Weekly Moves: Australia 200 +1.2%, Hong Kong +1.0%, Japan +0.2%, China +0.0%, France +0.3%, Germany -0.7%, UK +1.0%, Dow Jones -0.1%, S&P500 +0.1%, Nasdaq -0.4%

Currencies
The US dollar saw inflows during the week with the US Dollar index closing up 0.3%. Again this was represented by mixed flows within each region. The NZDUSD rose and the AUDUSD fell and the EURUSD rose whilst the GBPUSD fell. The meteoric rise that the USDJPY has had over the last few months was halted somewhat this week as investors took profits in the lead up to the G20 finance heads meeting over the weekend. There were heightened risks that potentially some comment would ensue about the currency wars that appear to be brewing. Indeed this was the case with a pledge not to “target our exchange rates for competitive purposes”. It appears that the policy devaluing of a country’s currency is ok, but giving specific guidance as to target levels is not, is the essence of the statement. So expect the same stimulus to continue with perhaps slightly different wording around the currency positions. Japan, clearly in the target sights of this statement denied driving down their currency arguing that its fall was a by-product not a focus of their efforts (I hear a Tui’s billboard is being built at the moment – yeah right!). This week should see increased activity as the Asian markets awaken from their holidays and join the rest of us back at work.
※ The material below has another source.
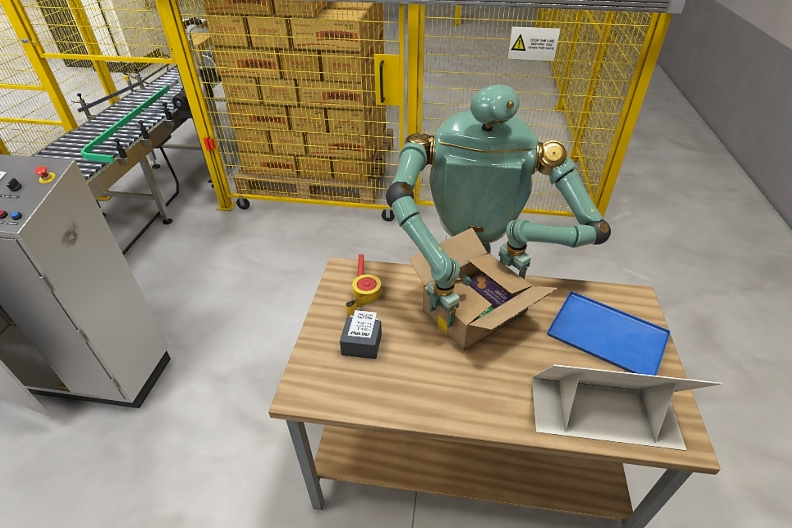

Weekly Moves: AUDUSD -0.1%, GBPUSD -1.8%, EURUSD +0.0%, NZDUSD +1.5% USDCAD +0.8%, USDJPY +0.8%, USDCHF +0.5%

Interest Rates
This week saw outflows of capital from the global bond markets as the world continues to see-saw between good news and average news regionally coming out of the global economy. This week was a good news week overall with yields up predominantly across the globe as continuing better than forecast economic results are released. The recovery in the US, in the eyes of investors, seems to be gaining momentum and therefore safe harbour in bonds is not required at the moment. Foreigners demand for US treasuries is on the rise again where it was reported that nearly US$30bln was bought in December – up from the US$26bln bought in November. To note this week was that Yields on Spanish and Italian bonds fell on belief that their debt issues could be managed going forward despite the looming Corruption allegations against Spain’s Premier Rajoy and Italian elections. ECB President Draghi was quoted as saying that Spain had achieved “enormous progress” and that data due in coming weeks will show “unprecedented fiscal consolidation efforts”.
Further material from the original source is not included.